Elucidating the photovoltaic performance of iodide-capped lead sulfide colloidal quantum dots as an active layer for next-generation solar cells

Lead sulfide (PbS) colloidal quantum dots (CQDs) are contemplated as a glaring contender for solution-processable photovoltaic (PV) technology. Exceptional power conversion efficiency (PCE) for colloidal quantum dots solar cells (CQDSCs) has been reported for the last decade. CQDSCs acquire alluring properties such as low-temperature processing and exhibit maximum absorption of the solar spectrum. The long-term stability of CQDSCs, however, impedes their industrial application, specifically when they are exposed to sun-like radiance in ambient conditions. Here, the study was conducted on the iodide-capped lead sulfide (PbS-I) quantum dots (QDs) based solar cell to explore the air stability and photo-induced degradation of the device using one sun-simulated illumination.
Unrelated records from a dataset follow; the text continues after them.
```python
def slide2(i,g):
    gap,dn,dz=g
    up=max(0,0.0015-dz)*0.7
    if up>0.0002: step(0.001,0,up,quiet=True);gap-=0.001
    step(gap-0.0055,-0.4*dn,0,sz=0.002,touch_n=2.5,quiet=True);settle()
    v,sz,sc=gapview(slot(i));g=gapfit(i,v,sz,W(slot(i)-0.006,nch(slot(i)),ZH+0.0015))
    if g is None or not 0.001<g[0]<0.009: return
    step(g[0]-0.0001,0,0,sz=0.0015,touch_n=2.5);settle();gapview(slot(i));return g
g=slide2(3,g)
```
X-ray diffraction (XRD) reveals the structural properties of the PbS-I, and optical properties were studied utilizing UV–Vis, and photoluminescence (PL) spectroscopies. To confirm whether the energy levels of the electron transport layer (ETL) and active layer (PbS-I) for the fabrication of the device are suitable, cyclic voltammetry (CV) and electrochemical impedance spectroscopy (EIS) tests were embraced. Further, the photovoltaic (PV) execution of fabricated devices was investigated by the current–voltage (J-V) characteristics and impedance spectroscopic (IS) study. The device yielded PCE up to 10.7 % with a short circuit current density (JSC) of 24.2 mA.cm−2 and maintained its performance more than 80 % after 336 hrs.